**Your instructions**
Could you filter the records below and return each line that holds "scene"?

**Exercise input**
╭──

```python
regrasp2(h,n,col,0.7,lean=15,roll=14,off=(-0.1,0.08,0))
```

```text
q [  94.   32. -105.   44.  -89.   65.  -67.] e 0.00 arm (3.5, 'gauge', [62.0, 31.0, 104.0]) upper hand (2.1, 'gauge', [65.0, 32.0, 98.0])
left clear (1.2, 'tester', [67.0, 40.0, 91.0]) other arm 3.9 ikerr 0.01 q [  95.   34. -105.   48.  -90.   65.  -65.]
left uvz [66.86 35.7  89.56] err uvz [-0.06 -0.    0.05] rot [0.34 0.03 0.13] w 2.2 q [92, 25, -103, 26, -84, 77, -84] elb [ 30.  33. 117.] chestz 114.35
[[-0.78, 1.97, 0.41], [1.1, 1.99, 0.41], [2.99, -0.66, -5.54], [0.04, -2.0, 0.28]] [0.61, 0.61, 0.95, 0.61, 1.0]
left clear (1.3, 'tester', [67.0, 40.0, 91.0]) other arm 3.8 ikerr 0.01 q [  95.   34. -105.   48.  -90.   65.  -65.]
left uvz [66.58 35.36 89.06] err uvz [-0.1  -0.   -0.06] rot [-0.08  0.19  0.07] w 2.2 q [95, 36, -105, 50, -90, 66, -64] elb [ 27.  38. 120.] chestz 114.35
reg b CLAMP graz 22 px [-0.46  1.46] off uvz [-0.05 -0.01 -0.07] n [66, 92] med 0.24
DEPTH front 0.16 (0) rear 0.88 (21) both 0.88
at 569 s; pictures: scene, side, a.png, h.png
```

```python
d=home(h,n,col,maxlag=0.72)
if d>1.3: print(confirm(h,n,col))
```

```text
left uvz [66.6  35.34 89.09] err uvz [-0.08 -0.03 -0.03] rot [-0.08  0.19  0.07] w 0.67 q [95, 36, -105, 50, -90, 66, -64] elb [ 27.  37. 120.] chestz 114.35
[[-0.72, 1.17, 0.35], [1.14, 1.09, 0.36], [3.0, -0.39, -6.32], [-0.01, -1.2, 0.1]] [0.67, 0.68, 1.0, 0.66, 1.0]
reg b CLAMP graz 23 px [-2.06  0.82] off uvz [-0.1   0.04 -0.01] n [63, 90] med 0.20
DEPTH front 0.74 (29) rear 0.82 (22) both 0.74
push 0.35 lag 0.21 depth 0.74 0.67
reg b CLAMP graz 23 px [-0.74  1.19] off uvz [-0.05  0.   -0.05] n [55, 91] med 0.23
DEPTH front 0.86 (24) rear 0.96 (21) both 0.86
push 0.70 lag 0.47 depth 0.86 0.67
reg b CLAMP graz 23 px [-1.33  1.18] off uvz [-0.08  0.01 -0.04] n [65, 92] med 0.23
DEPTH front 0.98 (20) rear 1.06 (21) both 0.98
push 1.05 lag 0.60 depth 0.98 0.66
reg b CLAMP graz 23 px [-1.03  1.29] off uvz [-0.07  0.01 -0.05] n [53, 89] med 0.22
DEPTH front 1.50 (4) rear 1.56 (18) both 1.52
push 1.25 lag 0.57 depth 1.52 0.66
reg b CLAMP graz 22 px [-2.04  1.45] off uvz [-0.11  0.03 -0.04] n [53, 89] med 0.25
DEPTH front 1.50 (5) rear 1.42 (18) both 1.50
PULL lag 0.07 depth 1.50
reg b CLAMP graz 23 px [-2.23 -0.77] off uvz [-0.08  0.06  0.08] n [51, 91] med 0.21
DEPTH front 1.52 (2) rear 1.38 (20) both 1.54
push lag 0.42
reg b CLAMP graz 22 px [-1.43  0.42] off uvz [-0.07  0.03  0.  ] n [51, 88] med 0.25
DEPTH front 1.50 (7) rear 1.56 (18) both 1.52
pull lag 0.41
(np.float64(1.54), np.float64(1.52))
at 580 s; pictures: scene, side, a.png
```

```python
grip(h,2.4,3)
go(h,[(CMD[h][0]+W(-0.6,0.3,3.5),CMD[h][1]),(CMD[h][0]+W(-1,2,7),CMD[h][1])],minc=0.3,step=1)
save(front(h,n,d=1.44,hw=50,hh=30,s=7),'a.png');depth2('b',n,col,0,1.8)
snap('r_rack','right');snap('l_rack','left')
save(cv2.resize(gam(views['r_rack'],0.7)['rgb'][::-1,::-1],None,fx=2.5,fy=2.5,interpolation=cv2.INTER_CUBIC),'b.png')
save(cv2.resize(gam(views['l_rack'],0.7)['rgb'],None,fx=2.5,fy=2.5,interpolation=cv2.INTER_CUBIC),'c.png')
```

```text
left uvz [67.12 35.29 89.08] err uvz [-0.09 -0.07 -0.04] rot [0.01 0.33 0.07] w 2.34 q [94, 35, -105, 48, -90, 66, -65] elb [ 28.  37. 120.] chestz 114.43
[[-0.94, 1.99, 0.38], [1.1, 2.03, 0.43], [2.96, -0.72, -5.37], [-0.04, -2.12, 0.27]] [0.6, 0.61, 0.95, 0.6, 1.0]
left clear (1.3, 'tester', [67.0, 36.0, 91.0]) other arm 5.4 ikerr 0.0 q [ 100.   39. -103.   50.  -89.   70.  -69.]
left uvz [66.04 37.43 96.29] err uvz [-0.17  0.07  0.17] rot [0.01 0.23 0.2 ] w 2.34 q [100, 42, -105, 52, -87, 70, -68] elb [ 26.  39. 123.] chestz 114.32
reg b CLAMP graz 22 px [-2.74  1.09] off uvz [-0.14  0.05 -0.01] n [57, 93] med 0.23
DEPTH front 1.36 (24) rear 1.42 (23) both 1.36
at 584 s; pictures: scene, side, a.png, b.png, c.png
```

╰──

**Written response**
at 569 s; pictures: scene, side, a.png, h.png
at 580 s; pictures: scene, side, a.png
at 584 s; pictures: scene, side, a.png, b.png, c.png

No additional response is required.